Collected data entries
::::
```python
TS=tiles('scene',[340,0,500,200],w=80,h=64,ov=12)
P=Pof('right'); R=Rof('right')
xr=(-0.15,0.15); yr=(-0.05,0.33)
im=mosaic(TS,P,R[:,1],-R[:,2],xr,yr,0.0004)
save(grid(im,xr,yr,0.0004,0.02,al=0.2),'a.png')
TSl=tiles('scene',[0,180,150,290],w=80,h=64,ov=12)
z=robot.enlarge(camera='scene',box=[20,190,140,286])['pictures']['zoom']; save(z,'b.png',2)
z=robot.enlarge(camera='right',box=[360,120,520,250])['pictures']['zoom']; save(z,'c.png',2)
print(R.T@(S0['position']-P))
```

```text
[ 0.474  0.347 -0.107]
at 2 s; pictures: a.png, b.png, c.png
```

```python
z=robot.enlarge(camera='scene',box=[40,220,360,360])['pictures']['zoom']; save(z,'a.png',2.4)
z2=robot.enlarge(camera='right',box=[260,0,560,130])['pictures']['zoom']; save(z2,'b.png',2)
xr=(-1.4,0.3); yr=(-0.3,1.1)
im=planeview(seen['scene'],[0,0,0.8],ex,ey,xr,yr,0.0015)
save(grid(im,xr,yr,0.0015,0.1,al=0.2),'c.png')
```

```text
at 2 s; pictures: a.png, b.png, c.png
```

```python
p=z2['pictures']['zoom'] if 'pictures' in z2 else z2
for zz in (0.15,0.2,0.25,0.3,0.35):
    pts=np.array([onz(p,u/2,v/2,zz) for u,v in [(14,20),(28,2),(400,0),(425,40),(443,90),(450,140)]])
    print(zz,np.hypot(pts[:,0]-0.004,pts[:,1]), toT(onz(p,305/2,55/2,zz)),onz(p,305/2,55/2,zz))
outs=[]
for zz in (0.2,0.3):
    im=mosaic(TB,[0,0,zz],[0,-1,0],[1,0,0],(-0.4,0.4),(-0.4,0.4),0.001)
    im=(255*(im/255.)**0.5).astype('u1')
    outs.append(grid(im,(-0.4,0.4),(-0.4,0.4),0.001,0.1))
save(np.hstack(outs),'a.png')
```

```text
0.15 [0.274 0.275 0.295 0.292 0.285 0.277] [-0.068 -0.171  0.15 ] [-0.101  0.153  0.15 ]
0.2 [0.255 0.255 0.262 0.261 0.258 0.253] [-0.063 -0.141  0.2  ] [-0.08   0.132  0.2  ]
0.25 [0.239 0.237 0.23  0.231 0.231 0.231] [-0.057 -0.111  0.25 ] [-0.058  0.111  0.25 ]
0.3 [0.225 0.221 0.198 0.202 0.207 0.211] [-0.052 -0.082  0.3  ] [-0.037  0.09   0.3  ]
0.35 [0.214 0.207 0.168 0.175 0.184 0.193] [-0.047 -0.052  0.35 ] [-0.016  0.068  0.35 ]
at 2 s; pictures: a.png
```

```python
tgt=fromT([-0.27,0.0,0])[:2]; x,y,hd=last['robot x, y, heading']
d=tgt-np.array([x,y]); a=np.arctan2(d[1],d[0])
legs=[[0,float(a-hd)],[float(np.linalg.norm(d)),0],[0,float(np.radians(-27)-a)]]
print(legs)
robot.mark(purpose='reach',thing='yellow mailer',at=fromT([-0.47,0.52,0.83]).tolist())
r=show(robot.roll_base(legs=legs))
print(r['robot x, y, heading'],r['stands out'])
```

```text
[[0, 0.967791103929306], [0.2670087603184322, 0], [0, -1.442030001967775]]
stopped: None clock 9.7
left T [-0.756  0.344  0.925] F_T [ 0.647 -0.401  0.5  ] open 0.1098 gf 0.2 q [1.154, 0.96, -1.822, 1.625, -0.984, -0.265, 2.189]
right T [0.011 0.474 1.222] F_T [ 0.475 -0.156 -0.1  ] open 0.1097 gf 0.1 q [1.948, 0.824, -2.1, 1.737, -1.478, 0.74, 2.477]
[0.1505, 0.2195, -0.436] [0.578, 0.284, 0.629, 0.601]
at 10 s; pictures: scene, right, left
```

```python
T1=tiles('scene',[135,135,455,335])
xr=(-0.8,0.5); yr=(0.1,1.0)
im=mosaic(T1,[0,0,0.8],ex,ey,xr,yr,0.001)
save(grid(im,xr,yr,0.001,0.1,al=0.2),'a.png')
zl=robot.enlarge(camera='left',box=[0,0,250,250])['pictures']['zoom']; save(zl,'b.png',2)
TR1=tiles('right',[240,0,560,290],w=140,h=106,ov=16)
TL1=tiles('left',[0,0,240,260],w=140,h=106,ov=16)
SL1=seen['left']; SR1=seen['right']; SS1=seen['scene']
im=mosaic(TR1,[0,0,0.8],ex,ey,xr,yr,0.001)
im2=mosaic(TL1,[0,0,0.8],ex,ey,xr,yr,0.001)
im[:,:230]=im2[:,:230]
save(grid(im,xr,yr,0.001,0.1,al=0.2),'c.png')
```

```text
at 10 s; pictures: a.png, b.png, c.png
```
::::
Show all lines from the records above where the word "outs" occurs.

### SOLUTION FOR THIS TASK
outs=[]
    outs.append(grid(im,(-0.4,0.4),(-0.4,0.4),0.001,0.1))
save(np.hstack(outs),'a.png')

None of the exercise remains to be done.